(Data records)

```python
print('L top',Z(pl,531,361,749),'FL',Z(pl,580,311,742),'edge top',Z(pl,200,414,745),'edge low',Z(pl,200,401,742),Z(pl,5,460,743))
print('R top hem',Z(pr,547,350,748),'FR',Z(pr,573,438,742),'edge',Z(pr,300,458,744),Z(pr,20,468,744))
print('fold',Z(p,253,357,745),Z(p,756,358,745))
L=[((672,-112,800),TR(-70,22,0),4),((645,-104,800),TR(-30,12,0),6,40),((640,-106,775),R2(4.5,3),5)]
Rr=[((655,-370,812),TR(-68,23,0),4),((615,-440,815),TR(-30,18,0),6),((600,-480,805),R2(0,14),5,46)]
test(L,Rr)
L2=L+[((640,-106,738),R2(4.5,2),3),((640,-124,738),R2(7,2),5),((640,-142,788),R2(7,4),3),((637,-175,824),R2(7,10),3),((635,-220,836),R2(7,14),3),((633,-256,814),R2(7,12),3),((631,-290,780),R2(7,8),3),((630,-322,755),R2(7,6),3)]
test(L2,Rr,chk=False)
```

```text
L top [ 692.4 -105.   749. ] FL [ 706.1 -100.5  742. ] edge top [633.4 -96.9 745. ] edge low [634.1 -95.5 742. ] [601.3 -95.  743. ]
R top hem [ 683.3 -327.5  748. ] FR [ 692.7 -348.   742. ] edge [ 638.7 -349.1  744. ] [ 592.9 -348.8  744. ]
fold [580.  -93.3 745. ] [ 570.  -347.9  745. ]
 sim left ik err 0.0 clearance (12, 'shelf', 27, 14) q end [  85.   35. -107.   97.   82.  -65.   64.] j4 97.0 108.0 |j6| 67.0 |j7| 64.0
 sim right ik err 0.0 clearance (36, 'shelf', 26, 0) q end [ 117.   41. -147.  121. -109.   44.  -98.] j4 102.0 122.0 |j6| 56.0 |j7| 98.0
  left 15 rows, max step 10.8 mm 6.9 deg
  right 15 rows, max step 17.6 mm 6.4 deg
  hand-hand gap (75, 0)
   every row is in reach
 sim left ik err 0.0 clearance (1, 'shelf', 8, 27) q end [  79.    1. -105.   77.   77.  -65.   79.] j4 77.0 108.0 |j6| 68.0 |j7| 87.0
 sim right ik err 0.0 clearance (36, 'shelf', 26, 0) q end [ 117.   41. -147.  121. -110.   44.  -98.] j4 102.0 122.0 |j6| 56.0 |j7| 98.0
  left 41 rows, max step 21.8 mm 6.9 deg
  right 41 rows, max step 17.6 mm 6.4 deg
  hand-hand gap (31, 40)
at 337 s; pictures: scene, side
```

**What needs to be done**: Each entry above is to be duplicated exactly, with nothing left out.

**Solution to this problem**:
```python
print('L top',Z(pl,531,361,749),'FL',Z(pl,580,311,742),'edge top',Z(pl,200,414,745),'edge low',Z(pl,200,401,742),Z(pl,5,460,743))
print('R top hem',Z(pr,547,350,748),'FR',Z(pr,573,438,742),'edge',Z(pr,300,458,744),Z(pr,20,468,744))
print('fold',Z(p,253,357,745),Z(p,756,358,745))
L=[((672,-112,800),TR(-70,22,0),4),((645,-104,800),TR(-30,12,0),6,40),((640,-106,775),R2(4.5,3),5)]
Rr=[((655,-370,812),TR(-68,23,0),4),((615,-440,815),TR(-30,18,0),6),((600,-480,805),R2(0,14),5,46)]
test(L,Rr)
L2=L+[((640,-106,738),R2(4.5,2),3),((640,-124,738),R2(7,2),5),((640,-142,788),R2(7,4),3),((637,-175,824),R2(7,10),3),((635,-220,836),R2(7,14),3),((633,-256,814),R2(7,12),3),((631,-290,780),R2(7,8),3),((630,-322,755),R2(7,6),3)]
test(L2,Rr,chk=False)
```

```text
L top [ 692.4 -105.   749. ] FL [ 706.1 -100.5  742. ] edge top [633.4 -96.9 745. ] edge low [634.1 -95.5 742. ] [601.3 -95.  743. ]
R top hem [ 683.3 -327.5  748. ] FR [ 692.7 -348.   742. ] edge [ 638.7 -349.1  744. ] [ 592.9 -348.8  744. ]
fold [580.  -93.3 745. ] [ 570.  -347.9  745. ]
 sim left ik err 0.0 clearance (12, 'shelf', 27, 14) q end [  85.   35. -107.   97.   82.  -65.   64.] j4 97.0 108.0 |j6| 67.0 |j7| 64.0
 sim right ik err 0.0 clearance (36, 'shelf', 26, 0) q end [ 117.   41. -147.  121. -109.   44.  -98.] j4 102.0 122.0 |j6| 56.0 |j7| 98.0
  left 15 rows, max step 10.8 mm 6.9 deg
  right 15 rows, max step 17.6 mm 6.4 deg
  hand-hand gap (75, 0)
   every row is in reach
 sim left ik err 0.0 clearance (1, 'shelf', 8, 27) q end [  79.    1. -105.   77.   77.  -65.   79.] j4 77.0 108.0 |j6| 68.0 |j7| 87.0
 sim right ik err 0.0 clearance (36, 'shelf', 26, 0) q end [ 117.   41. -147.  121. -110.   44.  -98.] j4 102.0 122.0 |j6| 56.0 |j7| 98.0
  left 41 rows, max step 21.8 mm 6.9 deg
  right 41 rows, max step 17.6 mm 6.4 deg
  hand-hand gap (31, 40)
at 337 s; pictures: scene, side
```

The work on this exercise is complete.